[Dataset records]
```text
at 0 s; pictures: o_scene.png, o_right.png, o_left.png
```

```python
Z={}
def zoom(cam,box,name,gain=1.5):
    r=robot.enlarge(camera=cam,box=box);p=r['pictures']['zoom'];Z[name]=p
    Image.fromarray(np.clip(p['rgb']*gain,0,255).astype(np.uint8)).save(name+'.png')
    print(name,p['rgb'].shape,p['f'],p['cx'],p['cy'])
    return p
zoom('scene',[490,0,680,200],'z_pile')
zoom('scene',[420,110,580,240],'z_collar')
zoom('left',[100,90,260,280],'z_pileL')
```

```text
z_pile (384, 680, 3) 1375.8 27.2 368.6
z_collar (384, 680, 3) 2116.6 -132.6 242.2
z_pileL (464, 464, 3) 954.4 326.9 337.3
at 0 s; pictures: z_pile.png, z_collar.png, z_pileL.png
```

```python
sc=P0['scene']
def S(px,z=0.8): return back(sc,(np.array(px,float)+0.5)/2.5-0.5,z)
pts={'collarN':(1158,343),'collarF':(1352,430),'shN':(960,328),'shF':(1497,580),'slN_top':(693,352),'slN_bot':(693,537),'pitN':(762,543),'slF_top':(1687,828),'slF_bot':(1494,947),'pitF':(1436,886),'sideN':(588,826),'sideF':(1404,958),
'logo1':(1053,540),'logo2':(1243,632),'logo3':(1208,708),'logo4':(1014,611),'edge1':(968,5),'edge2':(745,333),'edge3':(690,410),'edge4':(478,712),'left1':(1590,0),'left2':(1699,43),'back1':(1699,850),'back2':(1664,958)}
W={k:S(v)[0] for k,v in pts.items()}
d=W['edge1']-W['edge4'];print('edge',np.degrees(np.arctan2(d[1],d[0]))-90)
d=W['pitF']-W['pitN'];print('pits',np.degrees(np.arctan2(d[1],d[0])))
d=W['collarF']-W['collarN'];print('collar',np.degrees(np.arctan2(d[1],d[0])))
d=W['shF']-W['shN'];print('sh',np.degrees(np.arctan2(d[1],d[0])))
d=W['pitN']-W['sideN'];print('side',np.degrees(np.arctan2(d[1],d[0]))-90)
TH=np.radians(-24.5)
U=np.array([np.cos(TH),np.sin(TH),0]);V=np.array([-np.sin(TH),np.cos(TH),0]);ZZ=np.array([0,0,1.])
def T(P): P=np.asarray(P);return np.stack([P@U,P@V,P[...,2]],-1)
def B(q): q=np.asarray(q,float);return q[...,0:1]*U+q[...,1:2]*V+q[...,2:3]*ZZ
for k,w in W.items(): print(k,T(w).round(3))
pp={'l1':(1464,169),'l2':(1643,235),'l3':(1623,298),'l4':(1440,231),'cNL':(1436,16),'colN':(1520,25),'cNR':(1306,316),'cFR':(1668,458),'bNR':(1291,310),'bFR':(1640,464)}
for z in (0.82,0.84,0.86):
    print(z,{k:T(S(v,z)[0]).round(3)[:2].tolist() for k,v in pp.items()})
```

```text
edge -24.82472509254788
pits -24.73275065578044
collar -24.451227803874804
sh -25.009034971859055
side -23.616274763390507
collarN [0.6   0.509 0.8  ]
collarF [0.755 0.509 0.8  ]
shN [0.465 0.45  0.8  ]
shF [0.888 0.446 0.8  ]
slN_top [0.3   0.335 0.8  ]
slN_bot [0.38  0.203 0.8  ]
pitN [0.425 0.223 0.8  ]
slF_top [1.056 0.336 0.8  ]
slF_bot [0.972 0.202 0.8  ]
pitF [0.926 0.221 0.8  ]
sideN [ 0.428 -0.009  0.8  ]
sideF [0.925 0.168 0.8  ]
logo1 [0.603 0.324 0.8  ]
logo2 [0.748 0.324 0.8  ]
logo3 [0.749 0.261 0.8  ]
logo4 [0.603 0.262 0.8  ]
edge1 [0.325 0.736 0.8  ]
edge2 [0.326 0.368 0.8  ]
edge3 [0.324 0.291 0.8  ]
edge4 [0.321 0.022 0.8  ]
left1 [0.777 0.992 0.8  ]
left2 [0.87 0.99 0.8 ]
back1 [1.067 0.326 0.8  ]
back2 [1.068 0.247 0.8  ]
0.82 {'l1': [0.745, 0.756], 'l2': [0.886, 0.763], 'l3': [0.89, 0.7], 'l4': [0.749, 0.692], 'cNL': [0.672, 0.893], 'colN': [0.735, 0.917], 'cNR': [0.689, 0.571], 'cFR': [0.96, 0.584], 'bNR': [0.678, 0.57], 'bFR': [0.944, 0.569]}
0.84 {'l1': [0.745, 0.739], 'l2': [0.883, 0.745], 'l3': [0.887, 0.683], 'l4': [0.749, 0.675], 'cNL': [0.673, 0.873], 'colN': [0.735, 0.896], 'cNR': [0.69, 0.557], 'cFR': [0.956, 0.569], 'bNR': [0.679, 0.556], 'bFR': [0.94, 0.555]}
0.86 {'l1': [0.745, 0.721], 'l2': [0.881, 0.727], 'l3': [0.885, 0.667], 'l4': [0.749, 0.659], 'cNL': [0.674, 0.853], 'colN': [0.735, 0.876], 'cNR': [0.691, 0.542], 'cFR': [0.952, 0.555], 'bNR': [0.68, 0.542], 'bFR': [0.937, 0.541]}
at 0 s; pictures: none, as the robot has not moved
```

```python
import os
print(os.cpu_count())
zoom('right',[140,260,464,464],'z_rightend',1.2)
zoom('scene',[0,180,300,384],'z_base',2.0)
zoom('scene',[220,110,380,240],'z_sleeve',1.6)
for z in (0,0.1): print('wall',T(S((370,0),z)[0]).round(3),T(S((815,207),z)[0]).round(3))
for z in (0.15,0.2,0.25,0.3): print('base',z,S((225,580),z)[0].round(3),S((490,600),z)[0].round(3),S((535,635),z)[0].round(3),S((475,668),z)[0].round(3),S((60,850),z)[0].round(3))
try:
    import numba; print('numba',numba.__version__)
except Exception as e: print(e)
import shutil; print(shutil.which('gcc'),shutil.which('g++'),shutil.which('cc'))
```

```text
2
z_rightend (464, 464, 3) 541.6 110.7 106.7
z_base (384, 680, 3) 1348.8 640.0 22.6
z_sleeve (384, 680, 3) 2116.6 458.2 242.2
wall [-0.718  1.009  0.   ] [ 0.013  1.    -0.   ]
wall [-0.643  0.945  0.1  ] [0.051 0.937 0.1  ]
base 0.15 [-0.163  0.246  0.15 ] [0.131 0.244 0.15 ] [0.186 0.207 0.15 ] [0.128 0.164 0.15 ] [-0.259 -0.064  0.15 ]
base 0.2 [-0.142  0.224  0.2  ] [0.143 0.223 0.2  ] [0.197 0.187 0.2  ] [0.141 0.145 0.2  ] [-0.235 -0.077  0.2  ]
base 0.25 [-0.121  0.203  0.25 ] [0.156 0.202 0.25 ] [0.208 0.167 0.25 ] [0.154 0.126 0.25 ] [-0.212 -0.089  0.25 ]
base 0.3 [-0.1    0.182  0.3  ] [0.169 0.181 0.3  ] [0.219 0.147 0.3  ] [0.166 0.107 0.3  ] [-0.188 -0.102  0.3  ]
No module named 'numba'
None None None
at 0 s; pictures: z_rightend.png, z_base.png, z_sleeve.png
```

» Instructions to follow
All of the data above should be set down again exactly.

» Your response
```text
at 0 s; pictures: o_scene.png, o_right.png, o_left.png
```

```python
Z={}
def zoom(cam,box,name,gain=1.5):
    r=robot.enlarge(camera=cam,box=box);p=r['pictures']['zoom'];Z[name]=p
    Image.fromarray(np.clip(p['rgb']*gain,0,255).astype(np.uint8)).save(name+'.png')
    print(name,p['rgb'].shape,p['f'],p['cx'],p['cy'])
    return p
zoom('scene',[490,0,680,200],'z_pile')
zoom('scene',[420,110,580,240],'z_collar')
zoom('left',[100,90,260,280],'z_pileL')
```

```text
z_pile (384, 680, 3) 1375.8 27.2 368.6
z_collar (384, 680, 3) 2116.6 -132.6 242.2
z_pileL (464, 464, 3) 954.4 326.9 337.3
at 0 s; pictures: z_pile.png, z_collar.png, z_pileL.png
```

```python
sc=P0['scene']
def S(px,z=0.8): return back(sc,(np.array(px,float)+0.5)/2.5-0.5,z)
pts={'collarN':(1158,343),'collarF':(1352,430),'shN':(960,328),'shF':(1497,580),'slN_top':(693,352),'slN_bot':(693,537),'pitN':(762,543),'slF_top':(1687,828),'slF_bot':(1494,947),'pitF':(1436,886),'sideN':(588,826),'sideF':(1404,958),
'logo1':(1053,540),'logo2':(1243,632),'logo3':(1208,708),'logo4':(1014,611),'edge1':(968,5),'edge2':(745,333),'edge3':(690,410),'edge4':(478,712),'left1':(1590,0),'left2':(1699,43),'back1':(1699,850),'back2':(1664,958)}
W={k:S(v)[0] for k,v in pts.items()}
d=W['edge1']-W['edge4'];print('edge',np.degrees(np.arctan2(d[1],d[0]))-90)
d=W['pitF']-W['pitN'];print('pits',np.degrees(np.arctan2(d[1],d[0])))
d=W['collarF']-W['collarN'];print('collar',np.degrees(np.arctan2(d[1],d[0])))
d=W['shF']-W['shN'];print('sh',np.degrees(np.arctan2(d[1],d[0])))
d=W['pitN']-W['sideN'];print('side',np.degrees(np.arctan2(d[1],d[0]))-90)
TH=np.radians(-24.5)
U=np.array([np.cos(TH),np.sin(TH),0]);V=np.array([-np.sin(TH),np.cos(TH),0]);ZZ=np.array([0,0,1.])
def T(P): P=np.asarray(P);return np.stack([P@U,P@V,P[...,2]],-1)
def B(q): q=np.asarray(q,float);return q[...,0:1]*U+q[...,1:2]*V+q[...,2:3]*ZZ
for k,w in W.items(): print(k,T(w).round(3))
pp={'l1':(1464,169),'l2':(1643,235),'l3':(1623,298),'l4':(1440,231),'cNL':(1436,16),'colN':(1520,25),'cNR':(1306,316),'cFR':(1668,458),'bNR':(1291,310),'bFR':(1640,464)}
for z in (0.82,0.84,0.86):
    print(z,{k:T(S(v,z)[0]).round(3)[:2].tolist() for k,v in pp.items()})
```

```text
edge -24.82472509254788
pits -24.73275065578044
collar -24.451227803874804
sh -25.009034971859055
side -23.616274763390507
collarN [0.6   0.509 0.8  ]
collarF [0.755 0.509 0.8  ]
shN [0.465 0.45  0.8  ]
shF [0.888 0.446 0.8  ]
slN_top [0.3   0.335 0.8  ]
slN_bot [0.38  0.203 0.8  ]
pitN [0.425 0.223 0.8  ]
slF_top [1.056 0.336 0.8  ]
slF_bot [0.972 0.202 0.8  ]
pitF [0.926 0.221 0.8  ]
sideN [ 0.428 -0.009  0.8  ]
sideF [0.925 0.168 0.8  ]
logo1 [0.603 0.324 0.8  ]
logo2 [0.748 0.324 0.8  ]
logo3 [0.749 0.261 0.8  ]
logo4 [0.603 0.262 0.8  ]
edge1 [0.325 0.736 0.8  ]
edge2 [0.326 0.368 0.8  ]
edge3 [0.324 0.291 0.8  ]
edge4 [0.321 0.022 0.8  ]
left1 [0.777 0.992 0.8  ]
left2 [0.87 0.99 0.8 ]
back1 [1.067 0.326 0.8  ]
back2 [1.068 0.247 0.8  ]
0.82 {'l1': [0.745, 0.756], 'l2': [0.886, 0.763], 'l3': [0.89, 0.7], 'l4': [0.749, 0.692], 'cNL': [0.672, 0.893], 'colN': [0.735, 0.917], 'cNR': [0.689, 0.571], 'cFR': [0.96, 0.584], 'bNR': [0.678, 0.57], 'bFR': [0.944, 0.569]}
0.84 {'l1': [0.745, 0.739], 'l2': [0.883, 0.745], 'l3': [0.887, 0.683], 'l4': [0.749, 0.675], 'cNL': [0.673, 0.873], 'colN': [0.735, 0.896], 'cNR': [0.69, 0.557], 'cFR': [0.956, 0.569], 'bNR': [0.679, 0.556], 'bFR': [0.94, 0.555]}
0.86 {'l1': [0.745, 0.721], 'l2': [0.881, 0.727], 'l3': [0.885, 0.667], 'l4': [0.749, 0.659], 'cNL': [0.674, 0.853], 'colN': [0.735, 0.876], 'cNR': [0.691, 0.542], 'cFR': [0.952, 0.555], 'bNR': [0.68, 0.542], 'bFR': [0.937, 0.541]}
at 0 s; pictures: none, as the robot has not moved
```

```python
import os
print(os.cpu_count())
zoom('right',[140,260,464,464],'z_rightend',1.2)
zoom('scene',[0,180,300,384],'z_base',2.0)
zoom('scene',[220,110,380,240],'z_sleeve',1.6)
for z in (0,0.1): print('wall',T(S((370,0),z)[0]).round(3),T(S((815,207),z)[0]).round(3))
for z in (0.15,0.2,0.25,0.3): print('base',z,S((225,580),z)[0].round(3),S((490,600),z)[0].round(3),S((535,635),z)[0].round(3),S((475,668),z)[0].round(3),S((60,850),z)[0].round(3))
try:
    import numba; print('numba',numba.__version__)
except Exception as e: print(e)
import shutil; print(shutil.which('gcc'),shutil.which('g++'),shutil.which('cc'))
```

```text
2
z_rightend (464, 464, 3) 541.6 110.7 106.7
z_base (384, 680, 3) 1348.8 640.0 22.6
z_sleeve (384, 680, 3) 2116.6 458.2 242.2
wall [-0.718  1.009  0.   ] [ 0.013  1.    -0.   ]
wall [-0.643  0.945  0.1  ] [0.051 0.937 0.1  ]
base 0.15 [-0.163  0.246  0.15 ] [0.131 0.244 0.15 ] [0.186 0.207 0.15 ] [0.128 0.164 0.15 ] [-0.259 -0.064  0.15 ]
base 0.2 [-0.142  0.224  0.2  ] [0.143 0.223 0.2  ] [0.197 0.187 0.2  ] [0.141 0.145 0.2  ] [-0.235 -0.077  0.2  ]
base 0.25 [-0.121  0.203  0.25 ] [0.156 0.202 0.25 ] [0.208 0.167 0.25 ] [0.154 0.126 0.25 ] [-0.212 -0.089  0.25 ]
base 0.3 [-0.1    0.182  0.3  ] [0.169 0.181 0.3  ] [0.219 0.147 0.3  ] [0.166 0.107 0.3  ] [-0.188 -0.102  0.3  ]
No module named 'numba'
None None None
at 0 s; pictures: z_rightend.png, z_base.png, z_sleeve.png
```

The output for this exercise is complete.